Sorcery or negative magic has differing symbolic links in the two epics being discussed. In the Vatnsdaela case the sorceress accesses negative power by inverting her body and then walking backwards. She is trying to weaken the hero Jokul’s power to take revenge on her son after Jokul becomes angry at him because of an insult. In the Ponnivala tale Tangal’s subtle (unspoken) anger is directed at her own brothers because of their lack of concern for her welfare, also a kind of insult. Her fury is expressed by (projected onto?) her tiny, female, earless dog. We could say that this constitutes a kind of inversion too, as a human actor is here transformed into a non-human one. That little dog, Ponnacci, sends a message to her brothers in the form of a dream-curse that s them while they rest inside their war tent. The two are essentially incapacitated until the younger, Shankar, makes amends for them both, expressing his humility via an apology.



Swords and other long vicious weapons have special magical powers in both these epic stories. In the Vatnsdaela case Jokul uses a sword passed down in his family that has a personality and a name (Aettartangi) all its own. In the Ponnivala story the heroes’ swords do not bear special names but they absorb special powers from their sister’s blessing of them just before each use. Meanwhile, the hunter enemies have a powerful piercing weapon all their own, the spear. Their forest-dwelling sister does not overtly bless these before their use but a magical connection between these warriors’ power and her anger seems to be implied. Speaking more abstractly, piercing is a key motif in the Ponnivala Legend. A piercing marks both the beginning of the story (the piercing of several sacred cows) and its ending which involves the piercing of both the great boar Komban and then, a little later, of the heroes themselves.
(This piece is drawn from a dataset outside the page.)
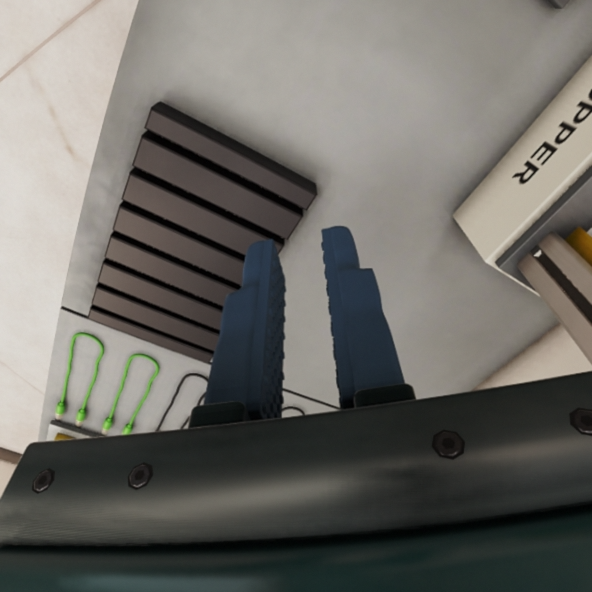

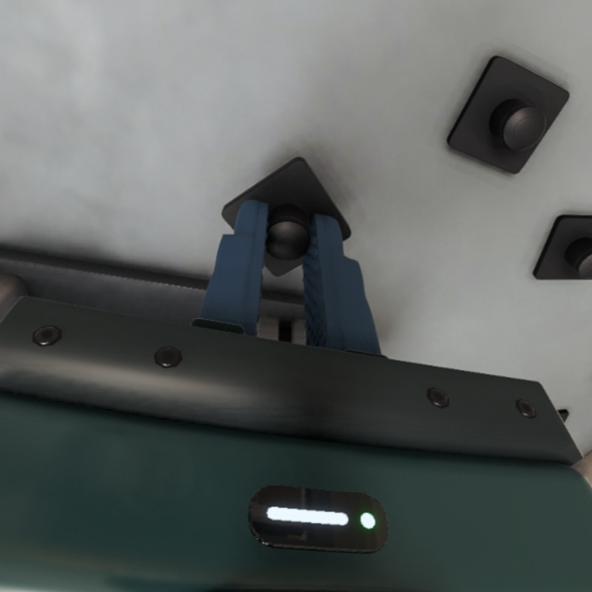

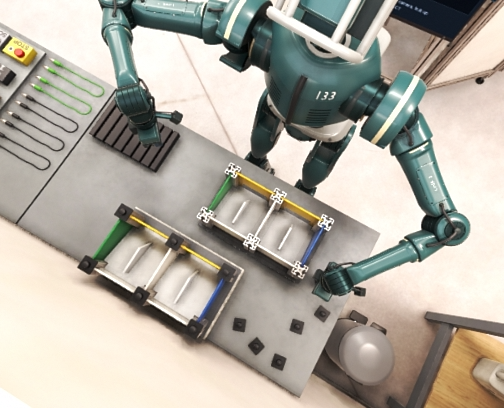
How important the theme of piercing is to the Vatnsdaela story is not known.


~ Brenda E. F. Beck

Tuesday, October 28, 2014

Women Versus Men - PART 1


The Vatnsdaela Saga and the Legend of Ponnivala both have a prominent woman who becomes mother to a set of male heroes in the next generation. We know very little about Vigdis except that she is a strong and good woman who undergoes (at least one) childbirth alone in a forest under difficult circumstances. Tamarai is a similarly strong and heroic female. In her case there is much more information provided by the story tellers. She undertakes several difficult journeys on her own and she has a keen perception of situations. Her ability to “intuit” what will happen clearly surpasses any parallel ability exhibited by her husband Kunnutaiya. Tamarai’s determination to bear children is exceptional and sends her on a twenty one year quest to speak with Lord Shiva himself. When Tamarai eventually does give birth to triplets (two heroic sons and one daughter) this birthing scene forms a memorable moment that becomes etched on this epic’s broad canvass. As fatherhood is remembered through leadership and social status, so motherhood is honored in both epics through rich scenes describing courage, self-sacrifice and, in particular, the precious moment dedicated to birthing the next generation.
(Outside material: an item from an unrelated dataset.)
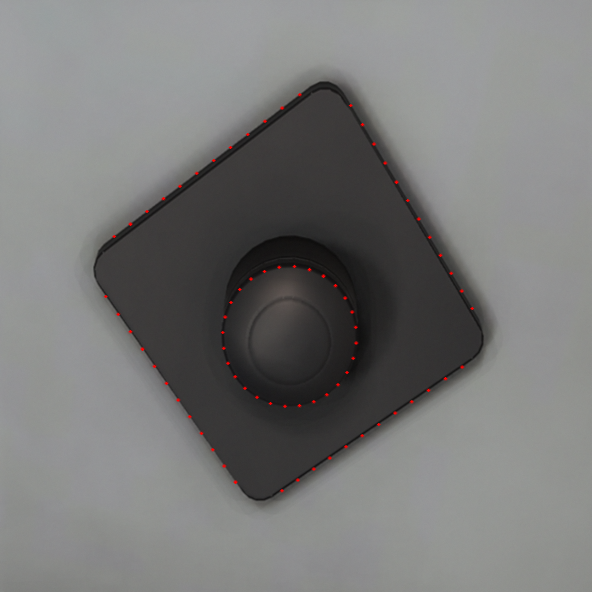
In the Ponnivala story a gender difference can be noted in the birth stories of the key male and female characters of each generation. Kunnutaiya, father of the final set of heroes, is born under a large pile of rocks. Even his name likens him to a large rock pile or “kuundru.” His wife Tamarai, by contrast, is born in the middle of a lotus flower found growing in a pond. Her name is equally significant. It means “lotus flower.” The lotus is a very significant and symbolic plant that grows up from the mud, to reach the surface of the water that nurtures it. The lotus plant has a single flower that sits atop a long stem, as if on a pillar trying to reach into the sky. Tamarai is described as sitting on a pillar for twenty one years, later in her life, trying to reach Lord Shiva’s heavenly Council Chambers.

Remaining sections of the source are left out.